Sivtritepe R., Basat S. U., Tatar K. K., Tugcu M.

ACTA MEDICA MEDITERRANEA, vol.33, no.5, pp.789-793, 2017 (SCI-Expanded, Scopus) identifier identifier

  • Publication Type: Article / Article
  • Volume: 33 Issue: 5
  • Publication Date: 2017
  • Doi Number: 10.19193/0393-6384_2017_5_116
  • Journal Name: ACTA MEDICA MEDITERRANEA
  • Journal Indexes: Science Citation Index Expanded (SCI-EXPANDED), Scopus
  • Page Numbers: pp.789-793
  • Keywords: Carnitine palmitoyl transferase II deficiency, rhabdomyolysis, acute renal failure, FEATURES
  • Marmara University Affiliated: No

Abstract

Introduction: Inherited metabolic disorders are the most common causes of recurrent rhabdomyolysis in adults and children.

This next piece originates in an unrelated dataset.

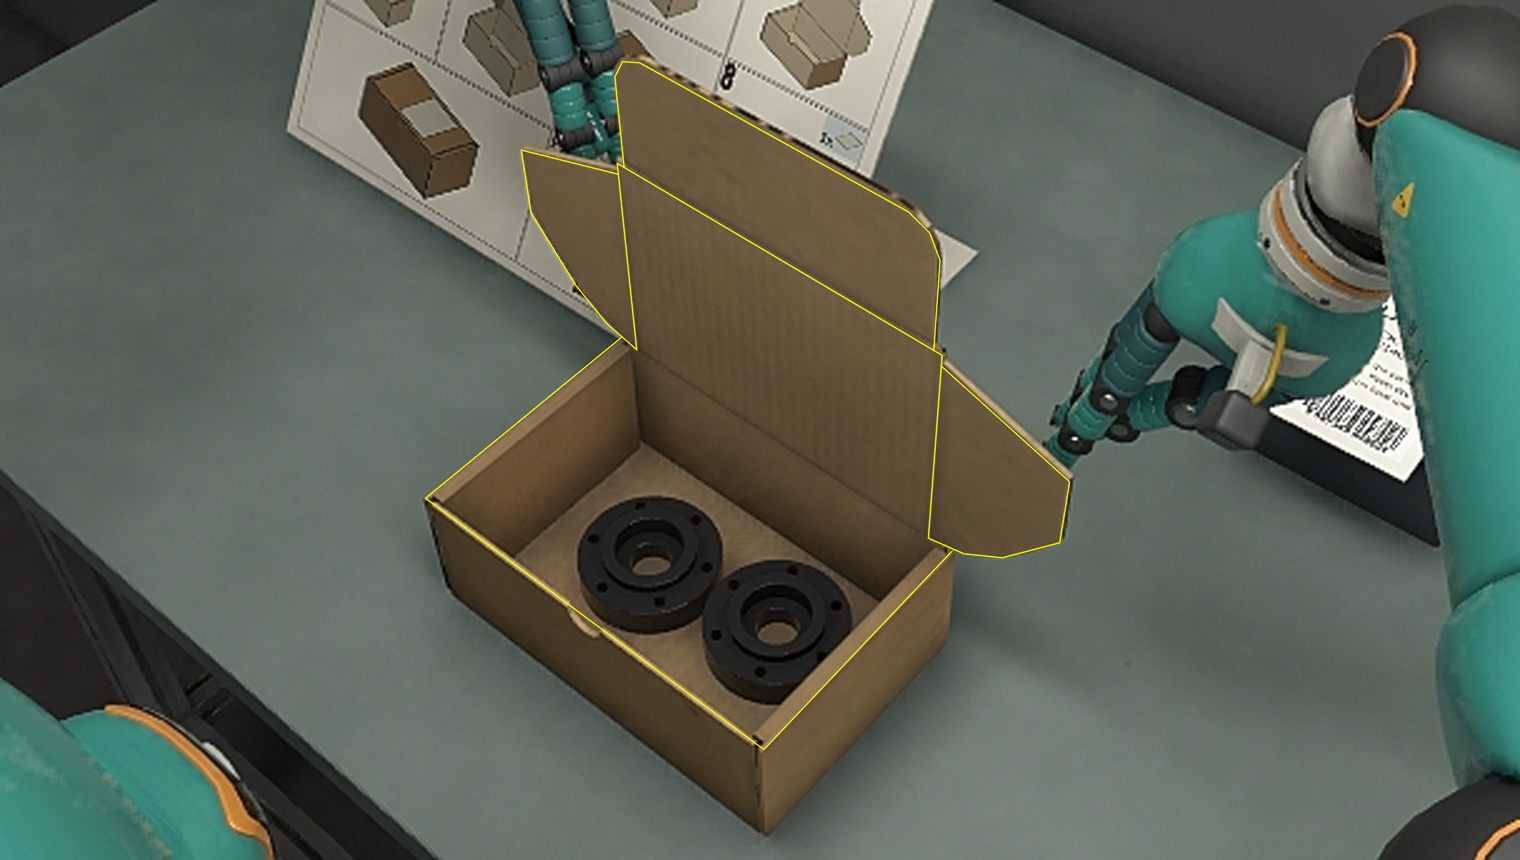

Carnitine palmitoyltransferase II (CPT II) deficiency is the most common inherited lipid metabolism disorder resulting in recurrent myoglobinuria. CPT II deficiency is inherited in an autosomal recessive trait and clinical phenotype varies from severe and multisystemic infantile form to mild muscle form characterized by rhabdomyolysis and myoglobinuria. Exercise, infections, starvation, and cold exposure are the most important factors triggering rhabdomyolysis in cases with CPT II deficiency. The severity of disease episodes is considerably variable and some patients may develop acute renal failure during the episodes.